ESPN’s Adrian Wojnarowski reported in mid-December, “If they’re going to be able to go to Jeanie Buss and sell her on replacing Luke Walton, they better be trying to do it off a season where they missed the playoffs or off of a long losing streak. Because she has been fiercely loyal to Luke Walton.”

So, Johnson may have his opportunity to pitch Buss on bringing in his own guy in the coming weeks. Walton knows this and insinuated as much in an interview with The Athletic’s Sam Amick last week:

“At the end of the day, you either get fired or you don’t. But when you get fired and you tried to do it to please other people, then you’re going to have regret. If you get fired, but you went out and you did it your way and you coached what you believed in, then you can live with that. You can sleep at night, and you move on to what’s next.”

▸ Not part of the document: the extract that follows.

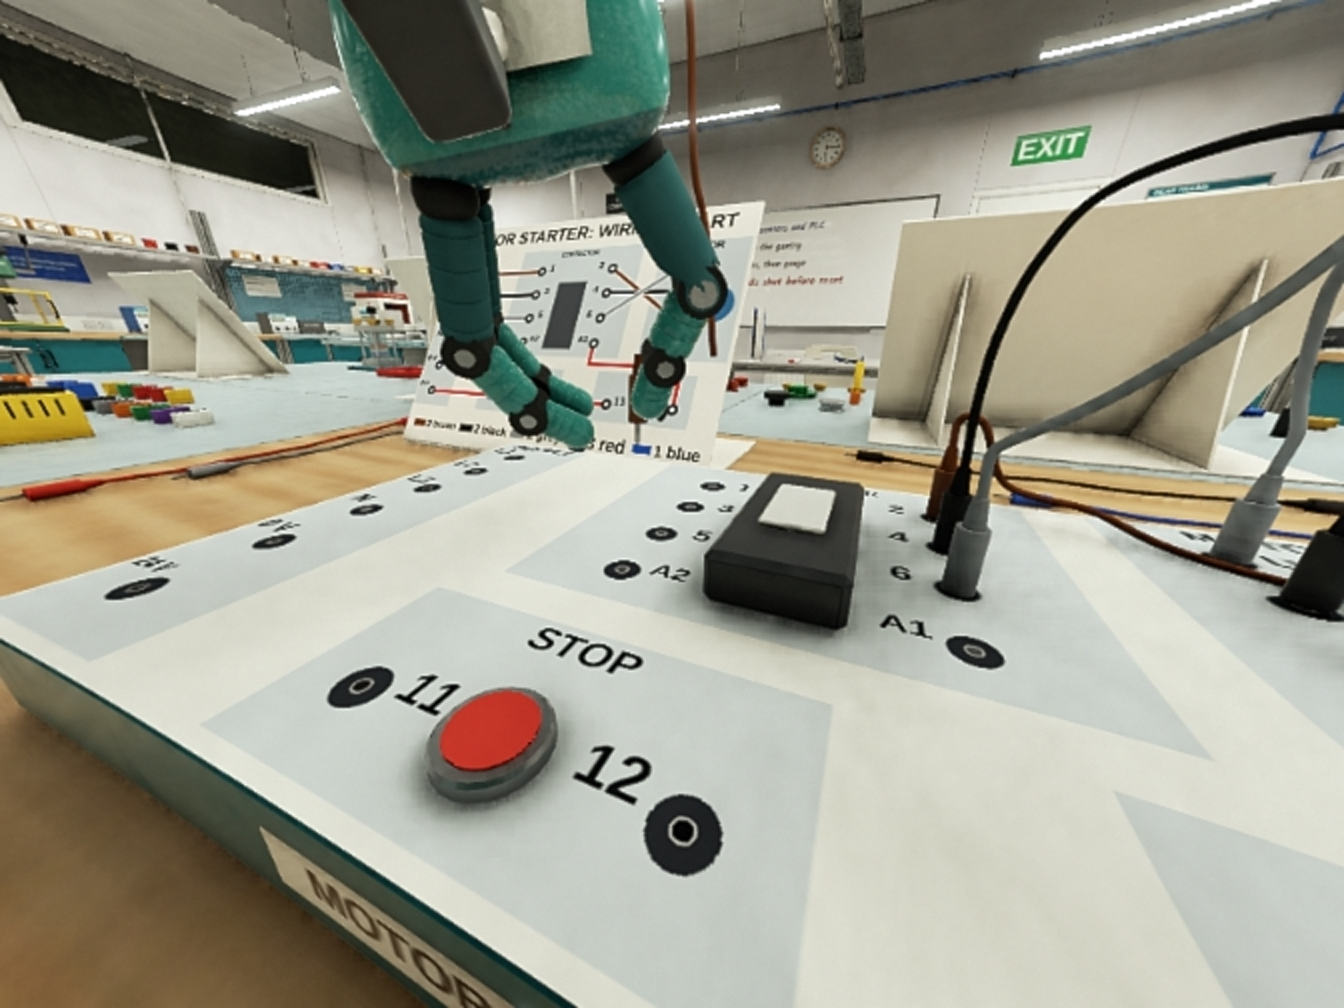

Then what? You lose a promising young coach who has improved the team’s record in each of his first three seasons and had the Lakers hunting a home playoff seed before James went down, and you replace him with whom? A retread like Mark Jackson, Jason Kidd or Tyronn Lue, or another promising young coach, like Jerry Stackhouse, who might require an even greater learning curve than Walton?

The more you think of candidates who could both command a LeBron-led team and be the sort of player development coach the young Lakers so desperately need, the more you realize that the coach isn’t the real problem with the Lakers this season. It’s a roster problem, and that is on Johnson and Pelinka. They won’t fire themselves, so Walton is their scapegoat. Such is life as LeBron’s coach.